The lacrimal gland is an exocrine gland located in the superolateral orbit within the fossa for the lacrimal gland. Embryologic development of the lateral horn of the levator aponeurosis indents the lacrimal gland, dividing it into orbital and palpebral lobes (see Chapter 1, Fig 1-7) as it traverses laterally to insert on the Whitnall tubercle. The superior transverse ligament (Whitnall ligament) forms septa through the stroma of the gland, with some fibers also projecting onto the lateral orbital wall several millimeters above Whitnall tubercle, as noted in Chapter 1 of this volume.
Between 8 and 12 major lacrimal ducts empty into the superior cul-de-sac approximately 5 mm above the lateral tarsal border after passing posterior to the levator aponeurosis, and through the Müller muscle and conjunctiva. Because the lacrimal excretory ducts pass through the palpebral portion of the gland, removal of the palpebral lobe may reduce secretion from the entire gland. Therefore, biopsy of the lacrimal gland is preferentially performed on the orbital lobe.
Figure 14-1 Nonmotor pathways of cranial nerve (CN) VII, including the efferent pathway to the lacrimal gland.
(Illustration by Christine Gralapp.)
Ocular surface irritation activates tear production from the lacrimal gland. The ophthalmic branch of the trigeminal nerve, cranial nerve (CN) V, provides the sensory (afferent) pathway in this reflex tear arc. The efferent pathway is more complicated. Parasympathetic fibers, originating in the superior salivatory nucleus of the pons, exit the brainstem with the facial nerve, CN VII (Fig 14-1). Lacrimal fibers leave CN VII as the greater superficial petrosal nerve and pass into the sphenopalatine ganglion. From there, they are believed to enter the lacrimal gland via the superior branch of the zygomatic nerve, through an anastomosis between the zygomaticotemporal nerve and the lacrimal nerve.

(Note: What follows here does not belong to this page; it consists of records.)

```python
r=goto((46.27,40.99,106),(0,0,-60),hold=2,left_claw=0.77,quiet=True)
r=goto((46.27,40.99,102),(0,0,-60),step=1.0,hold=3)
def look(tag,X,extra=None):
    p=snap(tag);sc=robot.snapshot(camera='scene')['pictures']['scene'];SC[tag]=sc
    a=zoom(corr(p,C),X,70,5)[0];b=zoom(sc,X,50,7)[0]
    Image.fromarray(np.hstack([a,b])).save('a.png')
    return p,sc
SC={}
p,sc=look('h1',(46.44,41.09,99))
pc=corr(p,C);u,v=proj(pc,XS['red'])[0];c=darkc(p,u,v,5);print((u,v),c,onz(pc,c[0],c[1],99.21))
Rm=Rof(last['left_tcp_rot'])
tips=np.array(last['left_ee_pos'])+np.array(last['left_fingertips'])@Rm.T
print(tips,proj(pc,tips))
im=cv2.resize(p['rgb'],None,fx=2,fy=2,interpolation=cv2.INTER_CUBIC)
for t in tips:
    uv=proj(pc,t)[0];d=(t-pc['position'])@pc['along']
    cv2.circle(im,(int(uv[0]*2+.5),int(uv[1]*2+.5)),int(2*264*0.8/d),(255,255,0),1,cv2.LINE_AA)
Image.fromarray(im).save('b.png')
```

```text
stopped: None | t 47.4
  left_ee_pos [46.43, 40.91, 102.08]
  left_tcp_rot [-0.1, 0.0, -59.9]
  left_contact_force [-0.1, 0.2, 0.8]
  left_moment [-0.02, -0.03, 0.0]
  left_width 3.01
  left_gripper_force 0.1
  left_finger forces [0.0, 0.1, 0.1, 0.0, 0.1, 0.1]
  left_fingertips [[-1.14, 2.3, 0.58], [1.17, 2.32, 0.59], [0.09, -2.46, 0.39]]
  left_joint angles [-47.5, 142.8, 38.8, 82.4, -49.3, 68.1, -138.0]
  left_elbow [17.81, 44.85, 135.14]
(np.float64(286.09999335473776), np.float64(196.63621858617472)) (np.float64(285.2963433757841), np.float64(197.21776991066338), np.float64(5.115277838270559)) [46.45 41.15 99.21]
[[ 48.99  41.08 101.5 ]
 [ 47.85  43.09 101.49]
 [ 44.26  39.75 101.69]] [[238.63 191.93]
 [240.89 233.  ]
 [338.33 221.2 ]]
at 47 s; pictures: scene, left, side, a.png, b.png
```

It is unclear whether this anastomosis is uniformly present. The role of the sympathetic nervous system in lacrimation is not well understood.
The accessory glands of Krause and Wolfring are exocrine glands located deep within the superior fornix and just above the superior border of the tarsus, respectively. Aqueous lacrimal secretion has traditionally been divided into basal secretion and reflex secretion. Previously, it was thought that the accessory glands predominate in basal tear secretion, and that the lacrimal gland predominates in reflex tearing. It is now believed that all lacrimal glands respond as a unit.
The tear film is an extremely complex composition of mucin, aqueous, and oily layers of variable osmolality with components including lysozyme, lactoferrin, immunoglobulins, and prostaglandins (see BCSC Section 2, Fundamentals and Principles of Ophthalmology, for a more detailed discussion of the tear film).
Saleh GM, Hussain B, Woodruff SA, Sharma A, Litwin AS. Tear film osmolarity in epiphora. Ophthalmic Plast Reconstr Surg. 2012;28(5):338–340.